In modern studies, we can see some key differences: policymaking at a smaller scale seems to allow ‘entrepreneurs’ more opportunities to propose solutions and generate attention to problems; and, it seems possible to short-circuit the need to ‘soften’ policies by finding sympathetic audiences in different ‘venues’ or importing solutions that have a reputation for working elsewhere. Yet, most of MSA’s abstract insights remain ‘universal’, inviting us to adopt a counterintuitive strategy of producing solutions then chasing problems, and focus on framing and persuasion to reduce ambiguity and generate demand for evidence, rather than producing more and more evidence to reduce uncertainty in the hope that scientific evidence will win the day or speak for itself.
We often use the metaphor of ‘tools’ to describe the ways in which people use public policy analysis. For some, the suggestion is that – like a hammer and chisel – anyone could pick them up and use them. Yet, let’s think about that metaphor some more:
Anyone can use a hammer and chisel, but many people lop of their fingers or break things while doing so.

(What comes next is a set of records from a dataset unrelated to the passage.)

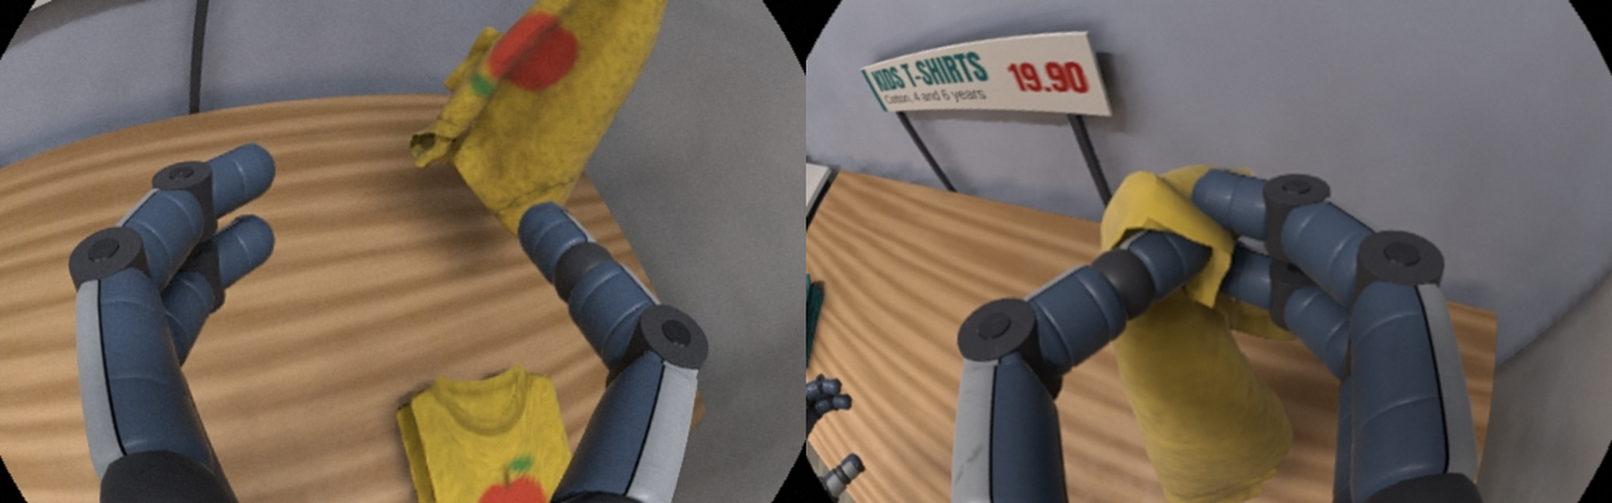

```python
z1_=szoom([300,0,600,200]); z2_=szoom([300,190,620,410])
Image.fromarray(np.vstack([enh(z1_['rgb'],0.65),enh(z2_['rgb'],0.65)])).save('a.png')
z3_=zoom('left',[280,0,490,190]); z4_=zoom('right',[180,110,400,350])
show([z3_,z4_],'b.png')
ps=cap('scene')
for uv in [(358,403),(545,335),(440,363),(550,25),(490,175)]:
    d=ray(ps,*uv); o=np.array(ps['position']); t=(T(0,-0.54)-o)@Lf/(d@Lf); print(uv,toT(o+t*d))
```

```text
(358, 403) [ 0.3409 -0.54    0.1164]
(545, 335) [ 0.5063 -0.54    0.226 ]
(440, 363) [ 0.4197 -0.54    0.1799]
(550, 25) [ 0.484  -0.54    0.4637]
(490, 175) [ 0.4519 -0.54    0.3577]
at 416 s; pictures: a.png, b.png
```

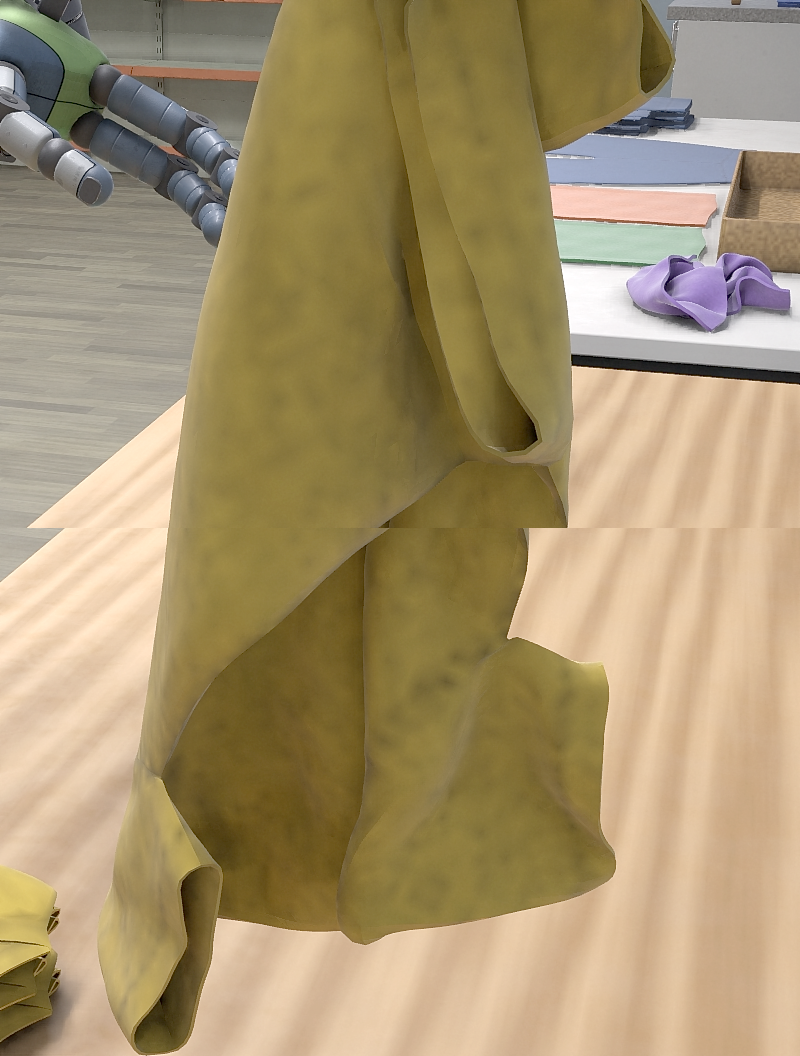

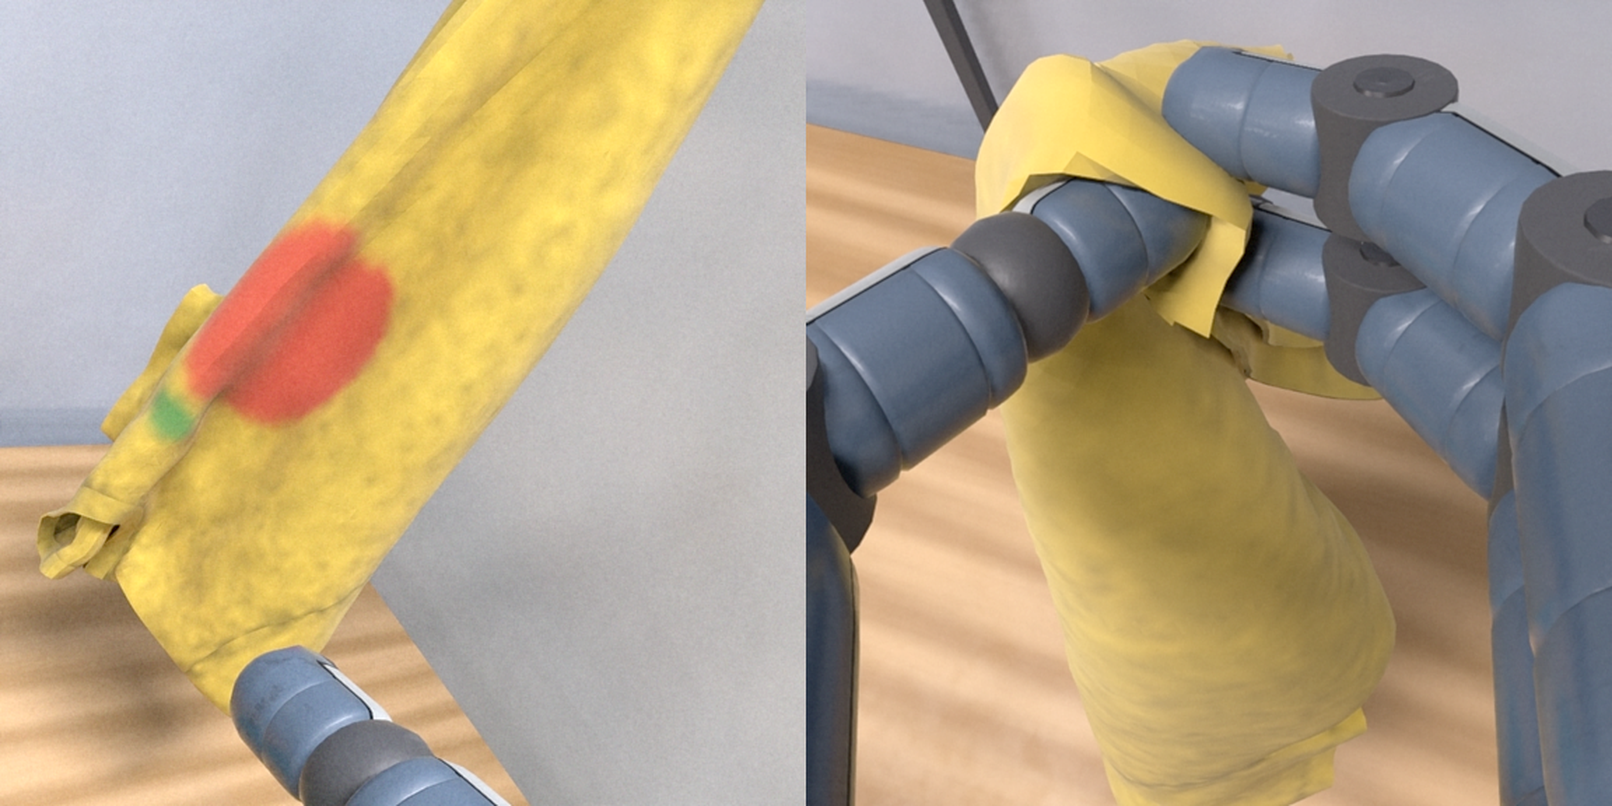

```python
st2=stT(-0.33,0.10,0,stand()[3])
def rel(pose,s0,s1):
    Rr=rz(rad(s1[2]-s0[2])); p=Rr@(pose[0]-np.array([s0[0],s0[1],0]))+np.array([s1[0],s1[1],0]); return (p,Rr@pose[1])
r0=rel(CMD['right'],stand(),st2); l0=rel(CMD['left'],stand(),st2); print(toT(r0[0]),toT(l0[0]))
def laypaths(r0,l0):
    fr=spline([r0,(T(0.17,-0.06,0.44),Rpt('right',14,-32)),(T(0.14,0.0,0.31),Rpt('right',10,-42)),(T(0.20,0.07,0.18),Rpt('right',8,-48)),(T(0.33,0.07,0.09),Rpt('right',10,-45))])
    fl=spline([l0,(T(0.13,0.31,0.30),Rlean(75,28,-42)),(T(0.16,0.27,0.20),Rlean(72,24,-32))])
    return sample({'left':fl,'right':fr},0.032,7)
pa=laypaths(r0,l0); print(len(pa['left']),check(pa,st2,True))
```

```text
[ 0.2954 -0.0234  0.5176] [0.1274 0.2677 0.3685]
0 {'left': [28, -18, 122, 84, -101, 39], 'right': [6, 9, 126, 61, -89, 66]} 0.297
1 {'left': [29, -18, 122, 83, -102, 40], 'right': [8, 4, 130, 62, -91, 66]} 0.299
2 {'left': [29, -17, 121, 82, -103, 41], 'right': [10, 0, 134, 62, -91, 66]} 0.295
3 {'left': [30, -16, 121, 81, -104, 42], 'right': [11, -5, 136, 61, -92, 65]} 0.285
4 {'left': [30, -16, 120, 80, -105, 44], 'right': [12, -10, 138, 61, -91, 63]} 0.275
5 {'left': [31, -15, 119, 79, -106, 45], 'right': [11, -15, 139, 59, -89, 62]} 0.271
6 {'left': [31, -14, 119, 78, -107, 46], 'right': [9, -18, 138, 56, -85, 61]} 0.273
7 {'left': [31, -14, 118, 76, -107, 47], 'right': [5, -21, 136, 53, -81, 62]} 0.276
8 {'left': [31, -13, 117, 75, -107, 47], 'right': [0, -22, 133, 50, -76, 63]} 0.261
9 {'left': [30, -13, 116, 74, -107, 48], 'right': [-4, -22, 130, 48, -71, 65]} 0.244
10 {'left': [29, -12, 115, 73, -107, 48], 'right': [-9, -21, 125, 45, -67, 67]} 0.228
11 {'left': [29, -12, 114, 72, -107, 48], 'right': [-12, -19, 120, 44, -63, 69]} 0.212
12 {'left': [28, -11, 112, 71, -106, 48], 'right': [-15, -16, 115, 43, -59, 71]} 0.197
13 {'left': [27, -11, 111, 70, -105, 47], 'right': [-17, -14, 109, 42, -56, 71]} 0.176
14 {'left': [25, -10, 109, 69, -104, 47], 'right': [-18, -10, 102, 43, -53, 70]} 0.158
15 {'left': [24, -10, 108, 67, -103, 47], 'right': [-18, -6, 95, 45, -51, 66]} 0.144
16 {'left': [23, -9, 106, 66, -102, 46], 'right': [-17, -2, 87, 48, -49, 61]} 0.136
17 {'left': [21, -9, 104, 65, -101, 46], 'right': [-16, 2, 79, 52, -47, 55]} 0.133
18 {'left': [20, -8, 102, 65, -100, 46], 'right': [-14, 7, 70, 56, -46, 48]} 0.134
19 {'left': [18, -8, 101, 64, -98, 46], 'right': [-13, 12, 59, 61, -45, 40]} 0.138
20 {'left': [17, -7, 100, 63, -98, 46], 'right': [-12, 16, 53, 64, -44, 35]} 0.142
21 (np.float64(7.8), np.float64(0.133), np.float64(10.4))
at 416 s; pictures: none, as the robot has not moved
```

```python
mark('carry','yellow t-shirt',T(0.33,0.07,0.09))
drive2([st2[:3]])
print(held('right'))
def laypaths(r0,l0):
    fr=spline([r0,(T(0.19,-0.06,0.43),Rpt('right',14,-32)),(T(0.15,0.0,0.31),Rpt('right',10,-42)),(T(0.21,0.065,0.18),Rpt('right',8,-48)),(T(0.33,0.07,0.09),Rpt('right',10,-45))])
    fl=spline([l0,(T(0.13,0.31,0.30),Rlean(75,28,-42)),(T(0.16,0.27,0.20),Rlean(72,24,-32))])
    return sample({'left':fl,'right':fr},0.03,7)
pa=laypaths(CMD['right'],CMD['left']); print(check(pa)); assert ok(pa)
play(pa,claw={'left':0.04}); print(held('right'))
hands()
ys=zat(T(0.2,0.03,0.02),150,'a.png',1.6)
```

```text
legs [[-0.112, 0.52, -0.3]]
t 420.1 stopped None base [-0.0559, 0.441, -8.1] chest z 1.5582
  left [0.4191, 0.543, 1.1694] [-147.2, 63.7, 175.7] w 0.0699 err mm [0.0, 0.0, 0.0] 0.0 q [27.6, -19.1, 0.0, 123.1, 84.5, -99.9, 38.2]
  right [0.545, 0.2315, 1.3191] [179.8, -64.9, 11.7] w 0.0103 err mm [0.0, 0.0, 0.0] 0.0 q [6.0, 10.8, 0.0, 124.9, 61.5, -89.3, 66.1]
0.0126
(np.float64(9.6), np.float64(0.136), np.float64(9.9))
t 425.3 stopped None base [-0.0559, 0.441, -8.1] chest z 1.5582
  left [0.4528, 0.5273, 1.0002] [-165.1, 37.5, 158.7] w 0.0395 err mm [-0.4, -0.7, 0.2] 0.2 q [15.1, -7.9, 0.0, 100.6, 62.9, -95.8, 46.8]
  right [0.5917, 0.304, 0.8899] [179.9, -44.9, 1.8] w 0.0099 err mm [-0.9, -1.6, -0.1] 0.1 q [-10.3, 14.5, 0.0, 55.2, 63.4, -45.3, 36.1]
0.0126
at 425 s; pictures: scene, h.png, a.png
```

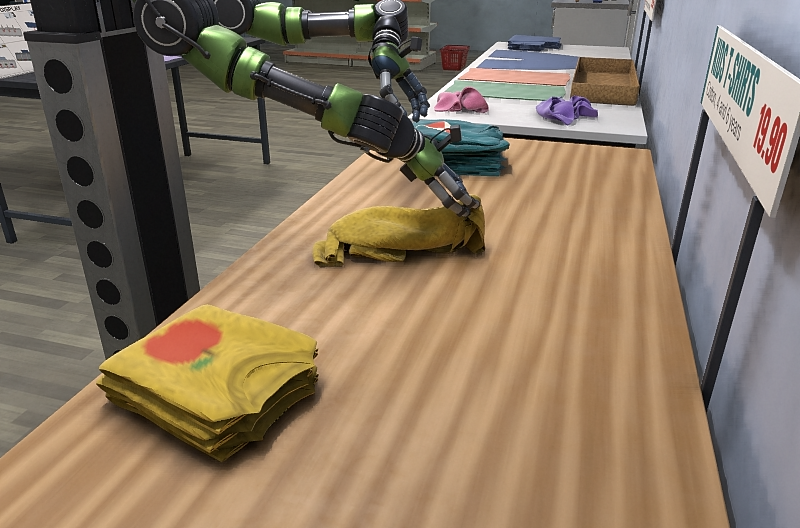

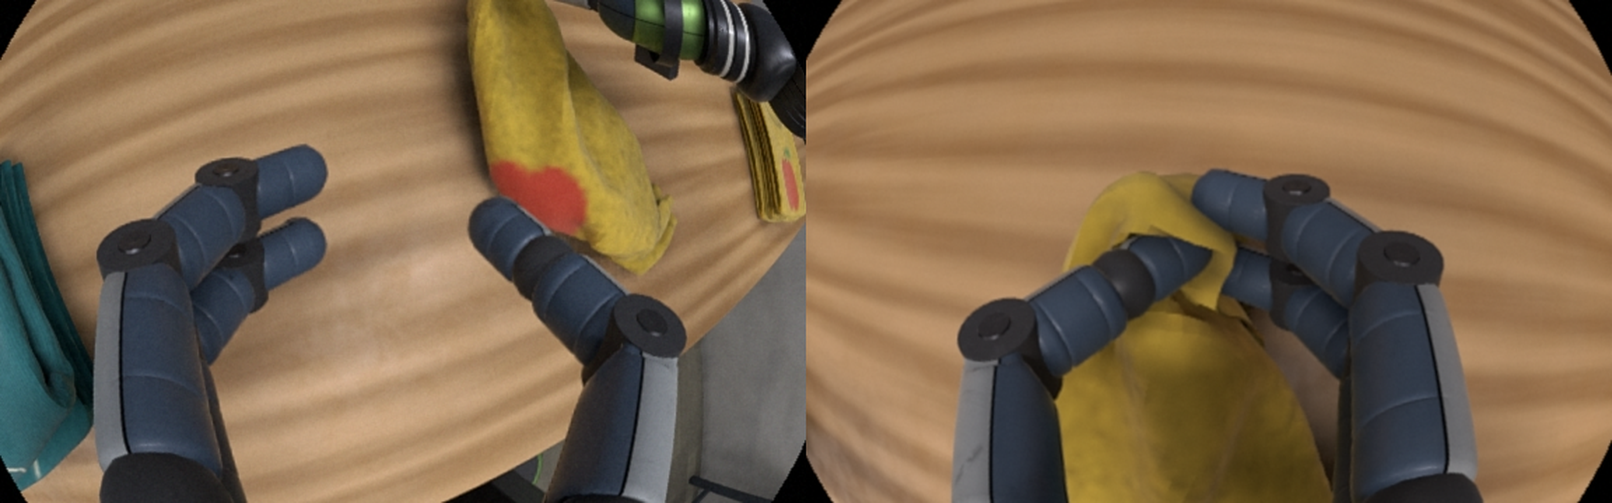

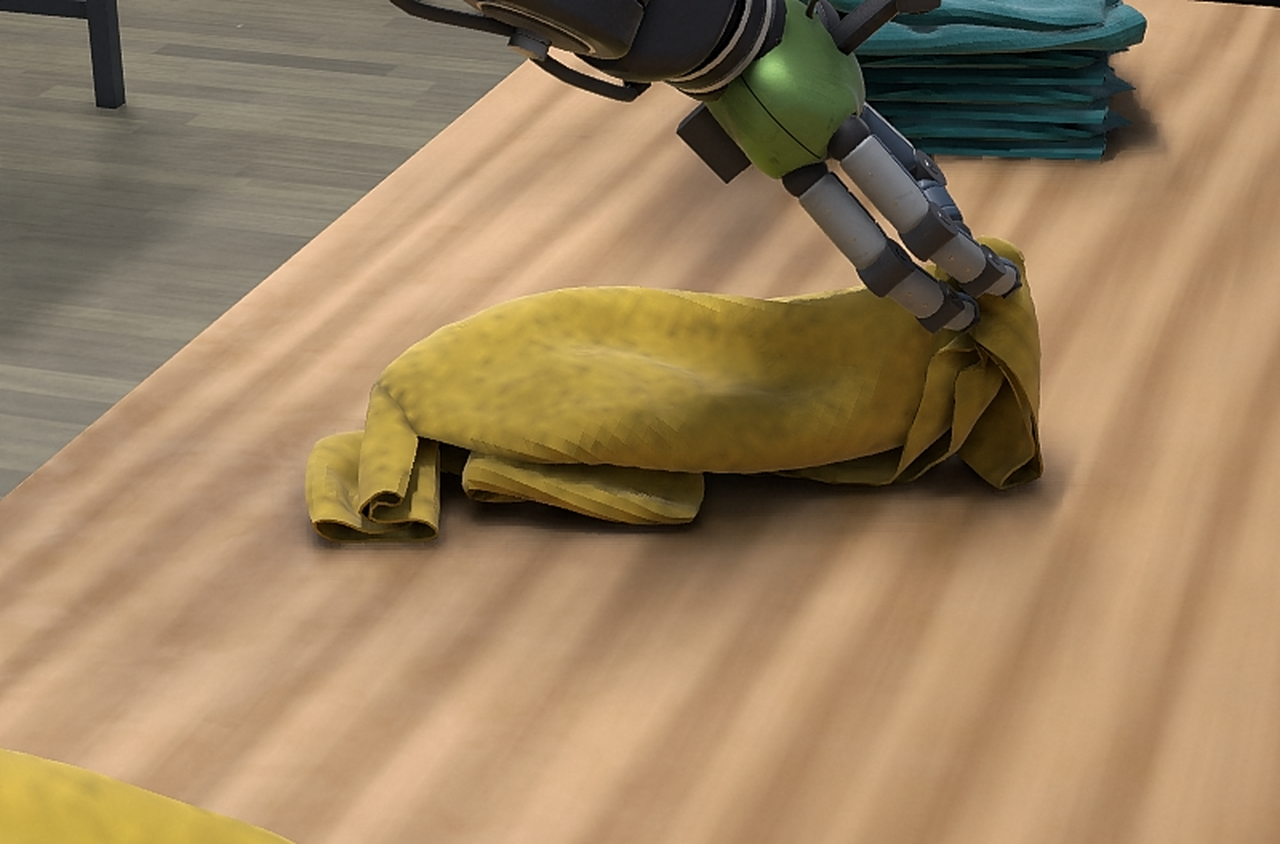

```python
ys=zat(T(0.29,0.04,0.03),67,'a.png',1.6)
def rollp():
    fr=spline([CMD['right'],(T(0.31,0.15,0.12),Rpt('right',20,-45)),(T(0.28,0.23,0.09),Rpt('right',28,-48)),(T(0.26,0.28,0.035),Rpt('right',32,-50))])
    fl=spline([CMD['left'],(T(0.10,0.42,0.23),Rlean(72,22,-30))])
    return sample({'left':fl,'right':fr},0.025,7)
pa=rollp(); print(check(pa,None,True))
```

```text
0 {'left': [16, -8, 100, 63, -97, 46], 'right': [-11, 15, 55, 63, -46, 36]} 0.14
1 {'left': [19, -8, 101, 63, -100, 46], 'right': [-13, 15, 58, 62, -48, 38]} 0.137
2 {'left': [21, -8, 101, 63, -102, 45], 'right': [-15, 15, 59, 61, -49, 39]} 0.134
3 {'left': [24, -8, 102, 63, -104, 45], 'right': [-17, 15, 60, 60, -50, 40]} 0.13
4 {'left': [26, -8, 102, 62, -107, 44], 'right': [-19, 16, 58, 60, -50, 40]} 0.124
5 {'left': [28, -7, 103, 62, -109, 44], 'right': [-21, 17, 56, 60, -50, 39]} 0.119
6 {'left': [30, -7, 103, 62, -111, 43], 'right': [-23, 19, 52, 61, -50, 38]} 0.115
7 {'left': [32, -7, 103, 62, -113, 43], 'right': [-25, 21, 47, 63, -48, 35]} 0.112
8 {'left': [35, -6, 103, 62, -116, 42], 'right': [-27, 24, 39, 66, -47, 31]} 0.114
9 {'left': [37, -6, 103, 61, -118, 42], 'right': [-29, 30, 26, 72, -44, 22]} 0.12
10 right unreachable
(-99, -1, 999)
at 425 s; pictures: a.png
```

You use a hammer and chisel for a particular purpose, such as to create a sculpture. We can all whack a bit of stone with a blunt object, but it takes skill to turn it into something worth your attention.
Many tools require training before you should use them: power tools, lasers, MRIs, the screws to insert frames into broken bones, and so on.
My argument is this: you wouldn’t trust a political scientist to make you a piece of art, fix your window, do your laser eyesight correction, or scan your brain, because it is generally not a good idea to pick up and use these tools without training. So, have a quick think about who you would trust with policy tools if they just picked them out of the shed and used them for the first time.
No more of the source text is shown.